Her lab also supports "Open Science." This means sharing their research tools and methods with other scientists. For example, they created an open-source device. It helps scientists study how mice drink liquids. They share the instructions and code for free. This helps other labs do similar research more easily.

Awards and Honors

Dr. Meaghan Creed has received many awards for her work:

• 2019 Rita Allen Foundation Scholar Award in Pain
• Daniel X. Freedman Prize, Brain and Behavior Research Foundation
• 2017 Science AAAS-PINS Inaugural Prize In Neuromodulation
• 2016 Prix Pfizer de le Recherch / Pfizer Research Prize for Outstanding Translational Research

Select Publications

• Vachez YM*, Tooley JR*, Abiraman K, Matikainen-Ankney BA, Casey E, Earnest T, Ramos LM, Silberberg H, Godynyuk E, Uddin O, Marconi L, Le Pichon CE, Creed MC. Ventral arkypallidal neurons inhibit accumbal firing to promote reward consumption.
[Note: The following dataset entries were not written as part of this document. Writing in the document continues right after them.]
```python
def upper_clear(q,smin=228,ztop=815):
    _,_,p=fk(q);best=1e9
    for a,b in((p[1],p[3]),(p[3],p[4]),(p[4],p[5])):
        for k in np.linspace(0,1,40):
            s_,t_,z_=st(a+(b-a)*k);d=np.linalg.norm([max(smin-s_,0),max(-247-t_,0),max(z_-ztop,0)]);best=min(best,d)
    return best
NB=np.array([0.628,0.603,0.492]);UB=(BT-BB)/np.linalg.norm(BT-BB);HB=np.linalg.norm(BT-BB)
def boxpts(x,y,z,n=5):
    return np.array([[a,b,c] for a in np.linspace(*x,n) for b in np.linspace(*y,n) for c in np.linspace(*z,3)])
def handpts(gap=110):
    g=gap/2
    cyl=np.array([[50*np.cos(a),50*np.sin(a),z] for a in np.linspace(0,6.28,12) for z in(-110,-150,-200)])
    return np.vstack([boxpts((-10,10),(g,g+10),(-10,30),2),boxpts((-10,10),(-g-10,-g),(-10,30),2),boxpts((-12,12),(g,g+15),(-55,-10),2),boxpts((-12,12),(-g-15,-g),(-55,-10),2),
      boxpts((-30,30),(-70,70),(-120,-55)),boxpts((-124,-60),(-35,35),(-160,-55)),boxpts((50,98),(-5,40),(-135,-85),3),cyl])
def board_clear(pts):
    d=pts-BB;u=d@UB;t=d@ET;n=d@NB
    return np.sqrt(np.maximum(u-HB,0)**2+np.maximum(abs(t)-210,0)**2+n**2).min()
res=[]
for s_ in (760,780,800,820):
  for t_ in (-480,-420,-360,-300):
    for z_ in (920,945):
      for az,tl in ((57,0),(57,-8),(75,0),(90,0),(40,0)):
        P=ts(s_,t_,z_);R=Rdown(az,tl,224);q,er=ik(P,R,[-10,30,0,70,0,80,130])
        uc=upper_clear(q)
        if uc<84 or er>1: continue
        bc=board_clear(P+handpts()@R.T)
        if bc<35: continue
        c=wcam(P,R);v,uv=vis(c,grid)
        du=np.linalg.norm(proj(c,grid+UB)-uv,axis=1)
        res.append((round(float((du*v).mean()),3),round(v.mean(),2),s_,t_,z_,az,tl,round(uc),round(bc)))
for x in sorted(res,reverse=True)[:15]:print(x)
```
Nat Neurosci. 2021 24:379–390.
• Fobbs WC, Bariselli S, Licholai JA, Miyazaki NL, Matikainen-Ankney BA, Creed MC, Kravitz AV. Continuous representations of speed by striatal medium spiny neurons. J Neurosci. 2020 Feb 19;40(8):1679-1688.
• Godynyuk E, Bluitt MN, Tooley JR, Kravitz AV, Creed MC. An open-source, automated, home-cage sipper device for monitoring liquid ingestive behavior in rodents. eNeuro. 2019. 10;6(5).
• Tooley J, Marconi L, Alipio JB, Matikainen-Ankney B, Georgiou P, Kravitz AV, Creed M. Glutamatergic ventral pallidal neurons modulate activity of the habenula - tegmental circuitry and constrain reward seeking. Biological Psychiatry. 2018.
• Creed MC. Current and emerging neuromodulation therapies for addiction: insight from pre-clinical studies. Current Opinion in Neurobiology. 2018.
• Creed M, Pascoli VP, Lüscher C. Refining deep brain stimulation to emulate optogenetic treatment of synaptic pathology. Science. 2015. 347(6222):659-64.
• Lee D*, Creed M*, Jung K*, Wendler DJ, Oh WC, Mignocchi NL, Lüscher C, and Kwon HB. Temporally precise labeling and control of neuromodulatory circuits in the mammalian brain. Nature Methods. 2017. 14(5):495-503.
• Creed MC, Hamani C, Nobrega JN. Effects of repeated deep brain stimulation on depressive- and anxiety-like behavior in rats: comparing entopeduncular and subthalamic nuclei. Brain Stimulation. 2012. 6(4):506-14.
• Creed MC, Hamani C, Bridgeman A, Fletcher PJ, Nobrega JN. Contribution of decreased serotonin release to the antidyskinetic effects of deep brain stimulation in a rodent model of tardive dyskinesia: comparison of the subthalamic and entopeduncular nuclei. Journal of Neuroscience. 2012. 32(28)9874-81.
• Creed MC, Hamani C, Nobrega JN. Early gene mapping after deep brain stimulation in a rat model of tardive dyskinesia: comparison with transient local inactivation. European Journal of Neuropsychopharmacology. 2011. 22(7):506-517.